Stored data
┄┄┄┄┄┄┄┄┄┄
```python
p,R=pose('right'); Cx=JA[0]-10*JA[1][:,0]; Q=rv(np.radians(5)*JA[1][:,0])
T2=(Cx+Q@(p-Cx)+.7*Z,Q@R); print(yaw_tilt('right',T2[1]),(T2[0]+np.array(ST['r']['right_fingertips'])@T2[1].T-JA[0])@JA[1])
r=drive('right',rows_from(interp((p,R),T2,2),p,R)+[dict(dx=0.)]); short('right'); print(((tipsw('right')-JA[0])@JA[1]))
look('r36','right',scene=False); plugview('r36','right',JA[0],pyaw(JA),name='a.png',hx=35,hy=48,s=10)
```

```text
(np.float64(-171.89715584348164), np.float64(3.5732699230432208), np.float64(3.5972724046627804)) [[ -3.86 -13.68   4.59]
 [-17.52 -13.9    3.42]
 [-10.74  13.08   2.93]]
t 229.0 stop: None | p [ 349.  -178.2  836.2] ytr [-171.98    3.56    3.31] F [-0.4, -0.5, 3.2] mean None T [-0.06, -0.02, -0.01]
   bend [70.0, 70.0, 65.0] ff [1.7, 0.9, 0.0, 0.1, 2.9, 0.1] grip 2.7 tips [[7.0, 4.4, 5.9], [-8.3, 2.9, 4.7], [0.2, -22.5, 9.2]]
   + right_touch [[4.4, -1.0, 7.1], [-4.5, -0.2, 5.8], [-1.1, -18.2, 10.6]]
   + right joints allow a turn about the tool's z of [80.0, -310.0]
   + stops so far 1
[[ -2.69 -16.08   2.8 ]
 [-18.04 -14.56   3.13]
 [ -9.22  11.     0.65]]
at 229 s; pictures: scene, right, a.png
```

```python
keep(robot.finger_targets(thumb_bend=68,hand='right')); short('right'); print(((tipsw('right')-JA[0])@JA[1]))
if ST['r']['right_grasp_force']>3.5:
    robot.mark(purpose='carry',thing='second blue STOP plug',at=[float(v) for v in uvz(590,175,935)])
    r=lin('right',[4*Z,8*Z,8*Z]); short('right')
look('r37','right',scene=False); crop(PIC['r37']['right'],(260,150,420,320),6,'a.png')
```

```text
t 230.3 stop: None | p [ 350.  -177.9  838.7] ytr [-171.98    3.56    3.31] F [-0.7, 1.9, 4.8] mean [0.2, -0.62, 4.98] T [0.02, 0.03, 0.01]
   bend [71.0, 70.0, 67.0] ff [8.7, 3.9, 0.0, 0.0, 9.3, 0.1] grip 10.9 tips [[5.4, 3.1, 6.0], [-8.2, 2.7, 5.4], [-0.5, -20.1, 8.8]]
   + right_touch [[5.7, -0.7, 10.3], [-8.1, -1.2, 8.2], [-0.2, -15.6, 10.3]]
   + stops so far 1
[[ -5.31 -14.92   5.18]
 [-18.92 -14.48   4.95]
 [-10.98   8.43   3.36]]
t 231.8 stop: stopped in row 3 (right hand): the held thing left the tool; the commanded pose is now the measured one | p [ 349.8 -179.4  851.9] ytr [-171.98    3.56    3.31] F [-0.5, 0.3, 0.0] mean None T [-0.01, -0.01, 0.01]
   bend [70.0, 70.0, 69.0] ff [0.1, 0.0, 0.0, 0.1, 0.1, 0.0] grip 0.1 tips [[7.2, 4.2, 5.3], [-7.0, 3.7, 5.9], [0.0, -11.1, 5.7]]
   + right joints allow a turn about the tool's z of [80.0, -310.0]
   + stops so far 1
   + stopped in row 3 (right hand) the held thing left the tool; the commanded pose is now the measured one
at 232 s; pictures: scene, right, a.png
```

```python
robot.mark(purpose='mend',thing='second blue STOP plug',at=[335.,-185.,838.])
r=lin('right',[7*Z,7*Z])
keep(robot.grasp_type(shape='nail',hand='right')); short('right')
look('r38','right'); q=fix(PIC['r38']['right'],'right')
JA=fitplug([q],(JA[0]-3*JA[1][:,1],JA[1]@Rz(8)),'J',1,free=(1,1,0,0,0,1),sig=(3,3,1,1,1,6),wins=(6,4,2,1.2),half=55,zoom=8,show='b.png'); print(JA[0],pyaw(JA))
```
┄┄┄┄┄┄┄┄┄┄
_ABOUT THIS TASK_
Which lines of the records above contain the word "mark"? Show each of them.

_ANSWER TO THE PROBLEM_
    robot.mark(purpose='carry',thing='second blue STOP plug',at=[float(v) for v in uvz(590,175,935)])
robot.mark(purpose='mend',thing='second blue STOP plug',at=[335.,-185.,838.])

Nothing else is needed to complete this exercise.